Insistamos: las guerras, en las que generalmente matan y mueren hombres más o menos jóvenes —y en una guerra como esta, más o menos voluntarios—, trae consigo la muerte, la violación, la tortura, el sufrimiento de muchos seres humanos más, que no tienen posibilidad de defenderse del furor de los varones armados. Una conseja popular propone que los diez años de violencia política que llamamos revolución provocaron un millón de muertos en un país de 16 millones de habitantes. En pláticas con especialistas, pensamos que la cifra real debe ser de menos de la mitad, lo que también es escandaloso. Súmense los cientos de miles de mexicanos que huyeron del país por diversas causas.

La violencia actual, que nos aterra, palidece ante ésta: habría que multiplicar por diez los muertos de la “guerra contra el narcotráfico” y sumarlos a la cantidad de mexicanos expulsados de nuestra tierra por la violencia económica para empezar a acercarnos al significado, a la magnitud de aquella violencia, de aquella sangría.
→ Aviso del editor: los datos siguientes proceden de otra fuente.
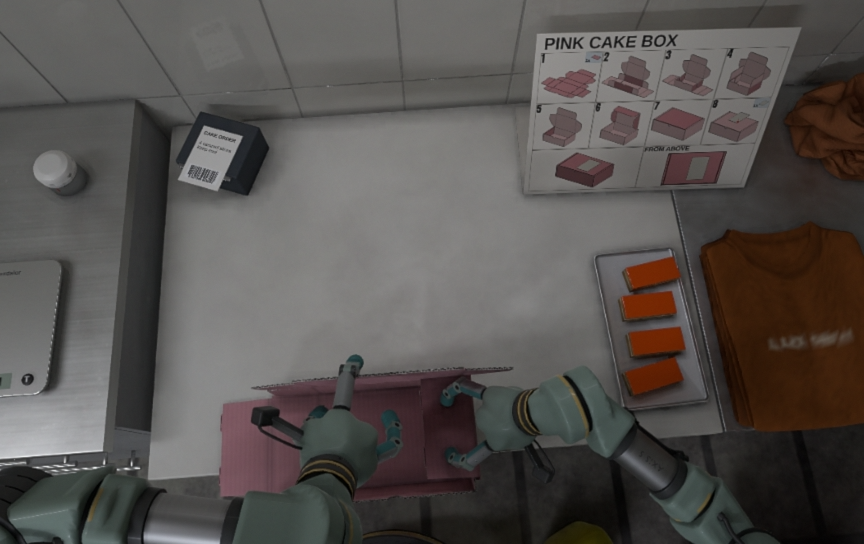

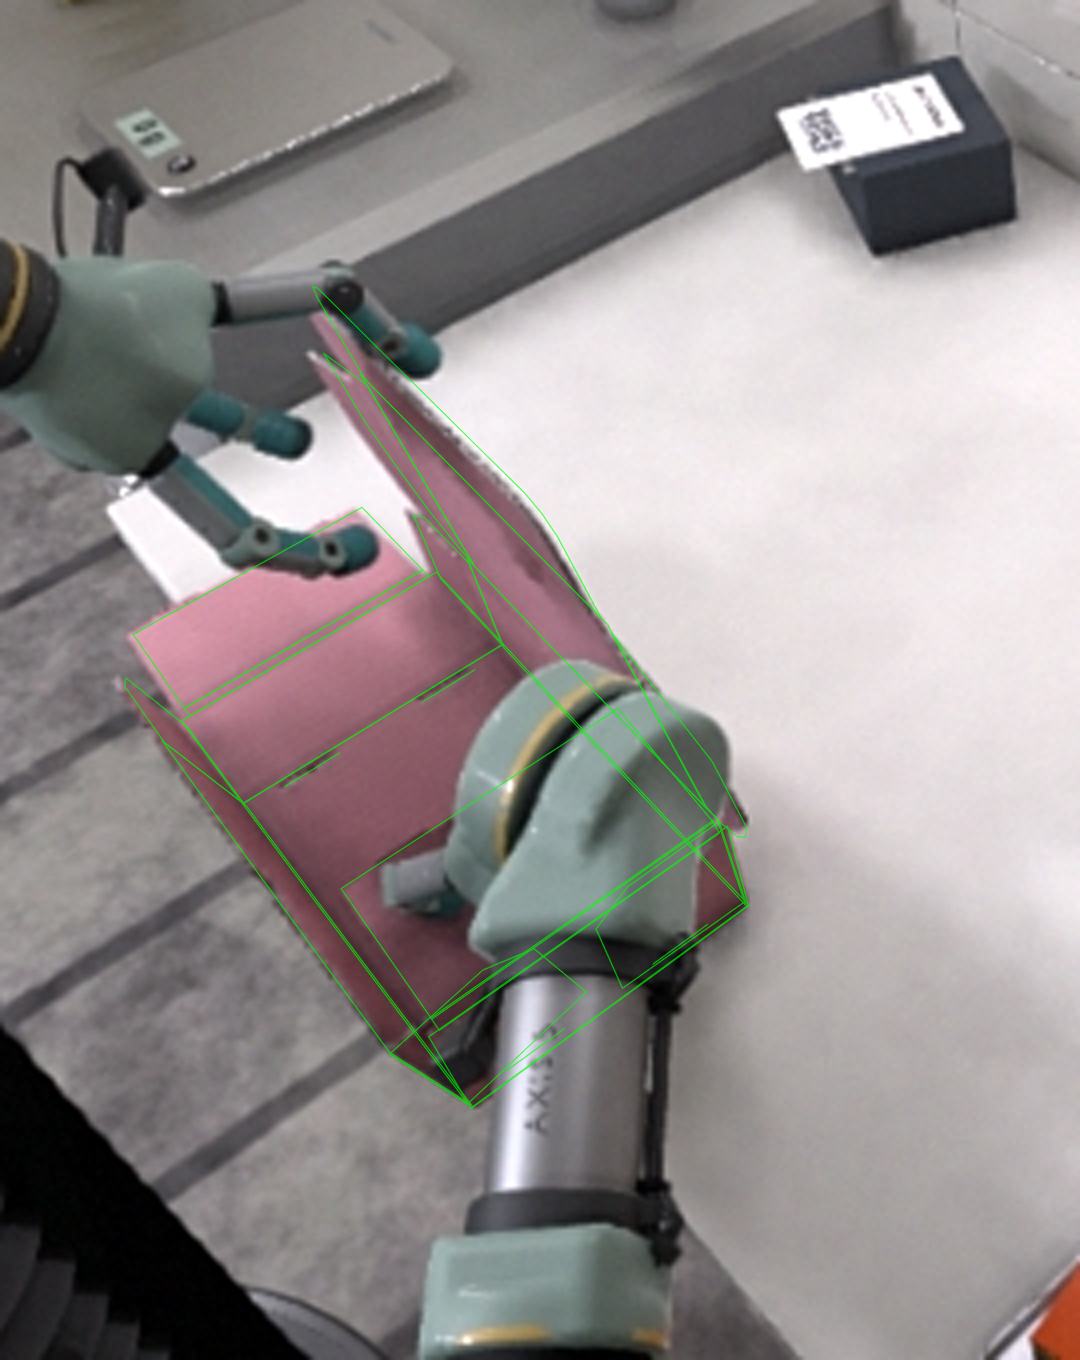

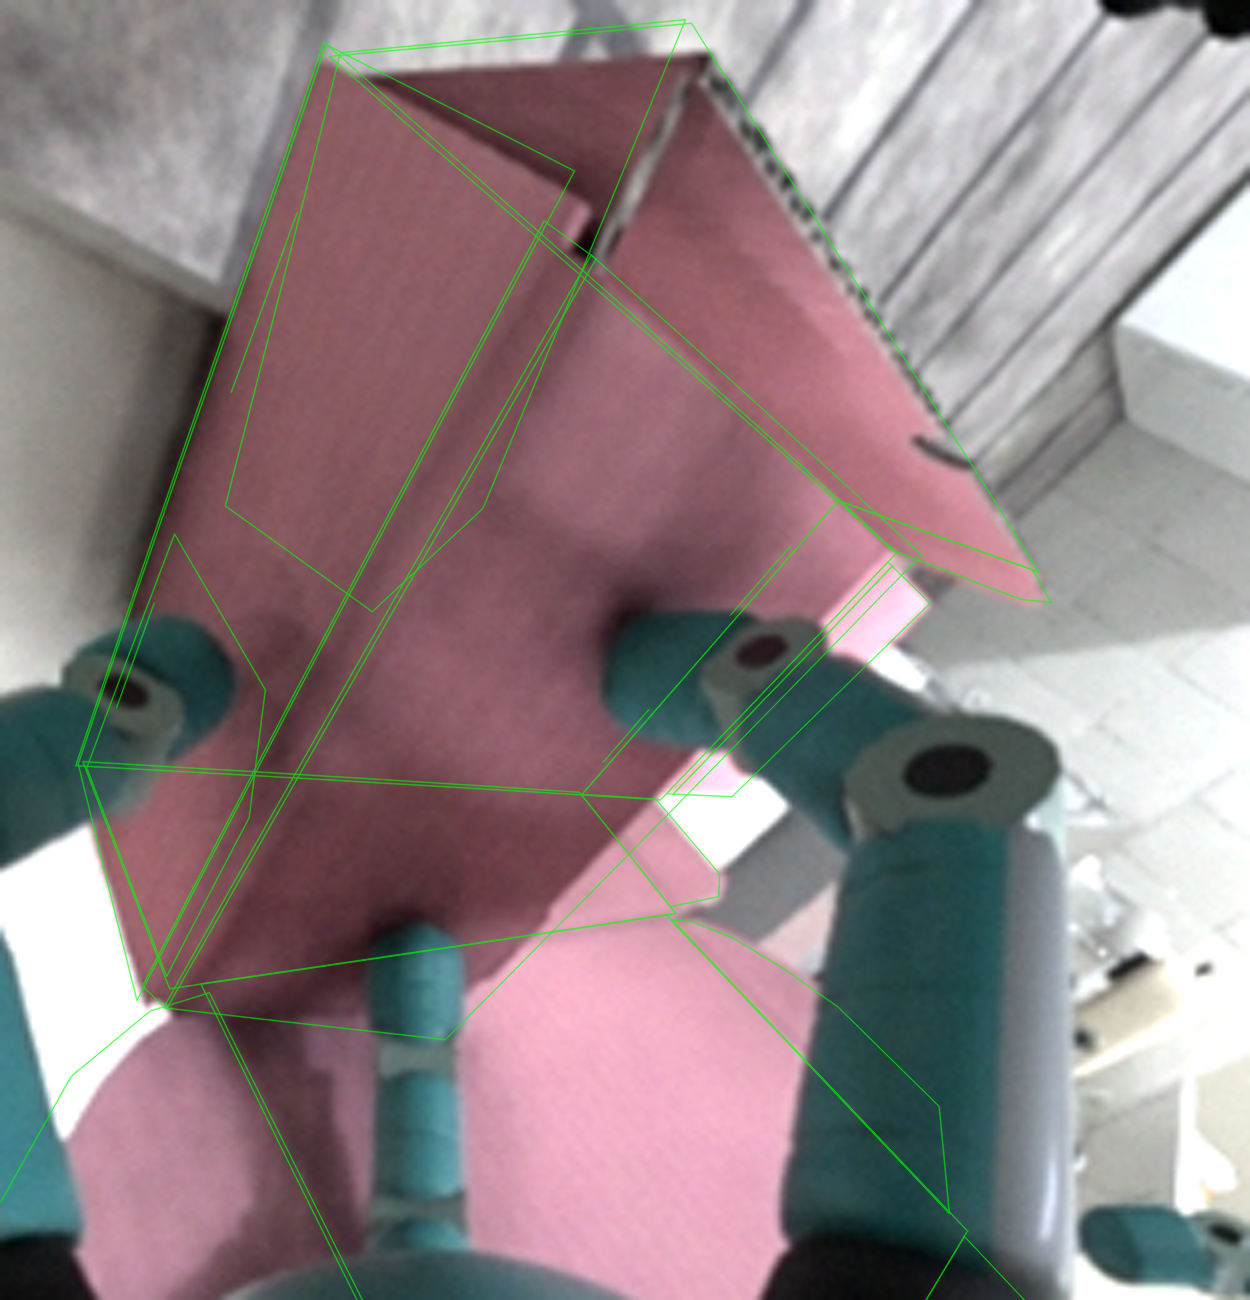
Pero que tampoco quede duda: esa violencia, esa sangría, la provocó un régimen que operaba en México los intereses del imperialismo, un régimen genocida que canceló todas las salidas no violentas a la miseria y la desesperación del pueblo. Y el recrudecimiento de la violencia lo provocó una conspiración de la derecha que ahogó en sangre a un régimen democrático, legítimo, que empezaba a consolidarse. Ahora vemos institucionalizarse y volverse cotidianas otras formas de violencia: la que procede de un crimen organizado al que no se combate con eficacia, aparejada al terror de estado. Si algo quisiera extraer de mis estudios de la violencia revolucionaria es recordar su significado, su origen y sus formas. Entenderlas, comprender sus resultados y contribuir a evitársela a la generación de nuestros hijos. Y combatir, así sea con la pluma, a quienes insisten en normalizar la violencia, culpabilizando a las víctimas.